Thursday, June 6, 2013
English queens
After Cecil Beaton, Rupert Everett. His outrageous memoirs, searing and bitchy, witty and sad, knowing and camp, full of sex, drugs and .... no, not rock'n roll, theatre, pasty make up dripping with sweat, Hollywood wannabee, all of this with a posh upper class accent. Throw in a bit of catholic perversion, some travelogue, famous friends - and you just keep on reading, Vanished Years - yours too, because he is a boy of my generation - goes to the top of the pile and gets read, to the bitter, uproarious, moving end.
Wednesday, May 29, 2013
The artist is present
Marina Abramovic sits and stares for three full months at the MOMA. At the end of the show the lines form the previous evening.

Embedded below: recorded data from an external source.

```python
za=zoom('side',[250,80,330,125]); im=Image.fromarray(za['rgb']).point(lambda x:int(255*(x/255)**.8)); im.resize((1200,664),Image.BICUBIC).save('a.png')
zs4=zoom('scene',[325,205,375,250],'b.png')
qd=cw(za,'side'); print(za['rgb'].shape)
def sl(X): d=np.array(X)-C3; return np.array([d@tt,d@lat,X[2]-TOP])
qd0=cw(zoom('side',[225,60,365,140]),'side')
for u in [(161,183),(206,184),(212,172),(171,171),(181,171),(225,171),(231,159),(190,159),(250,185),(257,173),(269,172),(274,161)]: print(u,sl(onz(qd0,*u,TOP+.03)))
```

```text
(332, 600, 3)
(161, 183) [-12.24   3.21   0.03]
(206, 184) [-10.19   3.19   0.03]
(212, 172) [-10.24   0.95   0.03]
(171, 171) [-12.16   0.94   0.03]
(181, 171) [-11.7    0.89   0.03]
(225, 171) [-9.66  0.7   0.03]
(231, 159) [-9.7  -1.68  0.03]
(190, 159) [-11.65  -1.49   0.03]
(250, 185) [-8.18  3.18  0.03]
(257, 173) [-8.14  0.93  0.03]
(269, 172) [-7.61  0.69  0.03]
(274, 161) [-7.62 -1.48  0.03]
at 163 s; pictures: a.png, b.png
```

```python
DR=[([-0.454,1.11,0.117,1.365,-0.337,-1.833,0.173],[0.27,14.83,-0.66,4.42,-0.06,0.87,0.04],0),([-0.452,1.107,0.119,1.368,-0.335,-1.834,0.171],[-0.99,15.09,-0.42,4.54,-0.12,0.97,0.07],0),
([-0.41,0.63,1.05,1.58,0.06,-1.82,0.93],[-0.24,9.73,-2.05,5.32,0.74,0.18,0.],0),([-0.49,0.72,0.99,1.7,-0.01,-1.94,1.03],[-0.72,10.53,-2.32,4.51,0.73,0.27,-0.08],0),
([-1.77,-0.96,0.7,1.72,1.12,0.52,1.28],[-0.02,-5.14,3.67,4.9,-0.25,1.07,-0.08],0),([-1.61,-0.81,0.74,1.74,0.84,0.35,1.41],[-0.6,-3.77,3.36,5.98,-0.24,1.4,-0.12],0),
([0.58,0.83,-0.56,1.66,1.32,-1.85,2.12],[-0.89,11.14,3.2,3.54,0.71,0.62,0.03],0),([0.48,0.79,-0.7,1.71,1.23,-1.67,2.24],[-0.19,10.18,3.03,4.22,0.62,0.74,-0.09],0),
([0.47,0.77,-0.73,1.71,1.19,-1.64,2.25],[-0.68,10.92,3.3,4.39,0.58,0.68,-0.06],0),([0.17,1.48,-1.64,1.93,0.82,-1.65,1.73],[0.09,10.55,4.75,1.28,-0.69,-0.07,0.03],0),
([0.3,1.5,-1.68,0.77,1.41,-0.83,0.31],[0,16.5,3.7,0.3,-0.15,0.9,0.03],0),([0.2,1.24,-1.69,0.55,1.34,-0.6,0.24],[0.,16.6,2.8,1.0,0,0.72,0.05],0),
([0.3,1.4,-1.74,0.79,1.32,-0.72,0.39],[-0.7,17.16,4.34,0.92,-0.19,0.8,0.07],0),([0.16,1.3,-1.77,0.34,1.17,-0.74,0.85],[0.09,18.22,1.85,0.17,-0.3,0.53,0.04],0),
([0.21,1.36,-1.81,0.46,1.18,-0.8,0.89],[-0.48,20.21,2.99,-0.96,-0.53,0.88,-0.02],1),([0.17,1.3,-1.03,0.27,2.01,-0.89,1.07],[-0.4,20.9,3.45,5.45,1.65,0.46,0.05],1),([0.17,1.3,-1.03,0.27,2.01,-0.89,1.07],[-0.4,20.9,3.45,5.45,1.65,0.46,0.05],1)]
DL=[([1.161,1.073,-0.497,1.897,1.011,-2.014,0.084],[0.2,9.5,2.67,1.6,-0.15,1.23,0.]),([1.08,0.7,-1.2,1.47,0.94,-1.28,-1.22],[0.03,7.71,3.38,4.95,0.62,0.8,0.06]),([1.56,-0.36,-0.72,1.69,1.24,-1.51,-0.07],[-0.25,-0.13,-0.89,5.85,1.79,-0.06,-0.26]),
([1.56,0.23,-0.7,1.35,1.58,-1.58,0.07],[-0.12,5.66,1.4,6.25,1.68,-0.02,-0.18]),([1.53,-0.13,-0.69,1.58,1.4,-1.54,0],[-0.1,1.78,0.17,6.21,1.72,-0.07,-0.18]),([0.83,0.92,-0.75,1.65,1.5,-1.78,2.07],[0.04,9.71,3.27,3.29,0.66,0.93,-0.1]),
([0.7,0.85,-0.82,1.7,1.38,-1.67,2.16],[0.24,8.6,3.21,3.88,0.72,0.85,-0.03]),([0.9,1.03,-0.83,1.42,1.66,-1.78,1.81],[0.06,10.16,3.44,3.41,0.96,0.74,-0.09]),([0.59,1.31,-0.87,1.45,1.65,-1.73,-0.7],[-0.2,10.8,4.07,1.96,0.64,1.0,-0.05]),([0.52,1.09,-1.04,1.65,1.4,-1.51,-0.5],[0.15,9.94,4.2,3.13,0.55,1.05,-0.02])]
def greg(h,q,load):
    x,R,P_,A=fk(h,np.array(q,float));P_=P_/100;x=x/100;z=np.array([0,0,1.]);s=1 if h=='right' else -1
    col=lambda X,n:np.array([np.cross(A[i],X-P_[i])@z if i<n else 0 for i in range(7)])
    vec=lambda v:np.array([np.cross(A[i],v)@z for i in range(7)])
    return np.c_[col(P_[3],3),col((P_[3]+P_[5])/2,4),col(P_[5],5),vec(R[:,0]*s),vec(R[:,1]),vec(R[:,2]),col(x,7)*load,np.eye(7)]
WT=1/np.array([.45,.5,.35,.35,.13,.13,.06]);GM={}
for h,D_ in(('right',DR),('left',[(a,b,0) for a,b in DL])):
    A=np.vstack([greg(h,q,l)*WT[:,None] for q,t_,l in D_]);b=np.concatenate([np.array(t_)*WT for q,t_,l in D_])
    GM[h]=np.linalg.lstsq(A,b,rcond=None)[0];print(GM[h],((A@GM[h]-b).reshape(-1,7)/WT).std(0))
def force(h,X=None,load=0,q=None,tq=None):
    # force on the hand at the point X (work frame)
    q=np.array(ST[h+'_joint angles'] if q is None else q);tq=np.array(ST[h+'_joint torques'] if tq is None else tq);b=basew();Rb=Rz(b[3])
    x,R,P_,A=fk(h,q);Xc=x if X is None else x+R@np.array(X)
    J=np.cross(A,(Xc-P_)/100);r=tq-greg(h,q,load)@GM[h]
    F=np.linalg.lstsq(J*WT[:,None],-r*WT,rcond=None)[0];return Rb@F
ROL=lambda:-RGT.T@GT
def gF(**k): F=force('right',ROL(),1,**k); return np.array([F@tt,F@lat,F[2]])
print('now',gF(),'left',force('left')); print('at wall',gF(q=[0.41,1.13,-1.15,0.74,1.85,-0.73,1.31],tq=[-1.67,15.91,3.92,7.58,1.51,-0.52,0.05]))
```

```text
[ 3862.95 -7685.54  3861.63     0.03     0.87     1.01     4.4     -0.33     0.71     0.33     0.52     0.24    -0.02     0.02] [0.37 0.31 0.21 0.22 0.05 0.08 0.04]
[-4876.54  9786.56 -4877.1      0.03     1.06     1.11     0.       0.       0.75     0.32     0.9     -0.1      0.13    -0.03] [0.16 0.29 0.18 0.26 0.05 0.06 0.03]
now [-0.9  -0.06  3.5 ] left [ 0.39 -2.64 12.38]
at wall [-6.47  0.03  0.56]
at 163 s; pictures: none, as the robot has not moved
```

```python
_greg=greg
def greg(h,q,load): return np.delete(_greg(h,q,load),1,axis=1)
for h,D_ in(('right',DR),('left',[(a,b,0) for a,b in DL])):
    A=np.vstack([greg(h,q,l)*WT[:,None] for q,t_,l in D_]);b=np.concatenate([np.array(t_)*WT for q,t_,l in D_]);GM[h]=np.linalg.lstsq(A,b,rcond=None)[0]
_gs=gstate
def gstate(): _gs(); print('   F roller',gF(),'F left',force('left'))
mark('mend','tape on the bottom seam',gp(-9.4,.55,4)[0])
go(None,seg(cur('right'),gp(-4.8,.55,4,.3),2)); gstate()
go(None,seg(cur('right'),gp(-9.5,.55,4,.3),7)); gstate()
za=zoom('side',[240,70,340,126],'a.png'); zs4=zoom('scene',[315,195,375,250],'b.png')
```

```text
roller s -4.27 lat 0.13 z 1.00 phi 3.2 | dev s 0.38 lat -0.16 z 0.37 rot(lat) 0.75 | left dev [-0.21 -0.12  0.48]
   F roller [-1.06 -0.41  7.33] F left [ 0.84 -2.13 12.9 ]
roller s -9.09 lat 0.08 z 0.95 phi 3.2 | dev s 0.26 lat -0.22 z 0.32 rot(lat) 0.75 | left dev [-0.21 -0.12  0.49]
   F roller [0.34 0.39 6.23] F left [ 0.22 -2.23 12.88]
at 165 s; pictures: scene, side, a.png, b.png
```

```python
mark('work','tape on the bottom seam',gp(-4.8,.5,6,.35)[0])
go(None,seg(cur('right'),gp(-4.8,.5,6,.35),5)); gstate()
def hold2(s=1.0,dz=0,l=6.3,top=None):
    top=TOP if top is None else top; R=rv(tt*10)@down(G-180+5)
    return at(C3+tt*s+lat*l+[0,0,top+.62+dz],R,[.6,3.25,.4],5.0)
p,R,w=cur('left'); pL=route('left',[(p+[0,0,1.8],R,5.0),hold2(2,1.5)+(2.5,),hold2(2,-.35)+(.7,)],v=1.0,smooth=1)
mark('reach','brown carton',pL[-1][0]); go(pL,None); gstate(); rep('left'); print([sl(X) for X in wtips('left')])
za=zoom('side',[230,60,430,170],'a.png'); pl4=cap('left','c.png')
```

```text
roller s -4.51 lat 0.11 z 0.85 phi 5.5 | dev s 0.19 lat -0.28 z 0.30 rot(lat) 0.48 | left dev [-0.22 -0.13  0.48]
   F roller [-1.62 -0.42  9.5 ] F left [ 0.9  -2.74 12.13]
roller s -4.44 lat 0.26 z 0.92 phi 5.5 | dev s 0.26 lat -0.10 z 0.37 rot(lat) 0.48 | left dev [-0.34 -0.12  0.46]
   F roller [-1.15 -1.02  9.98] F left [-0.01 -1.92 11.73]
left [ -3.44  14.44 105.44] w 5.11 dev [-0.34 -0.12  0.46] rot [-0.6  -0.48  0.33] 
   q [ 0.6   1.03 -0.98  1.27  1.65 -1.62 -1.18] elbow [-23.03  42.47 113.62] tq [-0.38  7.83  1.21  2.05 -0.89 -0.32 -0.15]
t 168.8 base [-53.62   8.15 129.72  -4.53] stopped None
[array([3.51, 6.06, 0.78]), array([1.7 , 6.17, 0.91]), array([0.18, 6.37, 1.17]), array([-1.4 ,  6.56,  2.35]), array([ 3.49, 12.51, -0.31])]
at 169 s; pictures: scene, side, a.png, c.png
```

People spend the whole night queuing to have the privilege of staring at, and being stared at by the artist. In the middle of the run, the little table separating the artist from the starer is removed. Nakedness is enhanced. Vulnerability and emotion run high.
Monday, April 1, 2013
Cecil Beaton
Place: Time Traveller's bookshop in Skibereen, West Cork
Time: Easter friday, 2013, around noon time, a beautiful grey winter day
Arriving in Skibereen, we stop on our way to Vivian's to look at the immaculate new bookshop, worthy of Munich or Milan, that has recently opened. On my right I stumble upon a row of Cecil Beaton's diaries. Idly, I pick up "Self Portrait with Friends, The Selected Diaries of Cecil Beaton 1926-1974". I know Cecil Beaton as the famous royal photographer and socialite but have no idea Cecil Beaton has written such extensive diaries, beginning in the roaring 20's. I open the book at random. I am instantly smitten: what grace, wit, levity, immediacy in the descriptions, how fast and brilliantly everything passes before your eyes. You are there with Beaton, partying in London, discovering Hollywood, meeting Greta Garbo, taking the portrait of the Queen, gingerly photographing Winston Churchill, going out in Marrakesh with Mick Jagger. And the photos: dozens, hundreds, thousands, portraits, fashion, war reportage. And he could also draw. What an excess of talent. Cecil Beaton: a coup de foudre.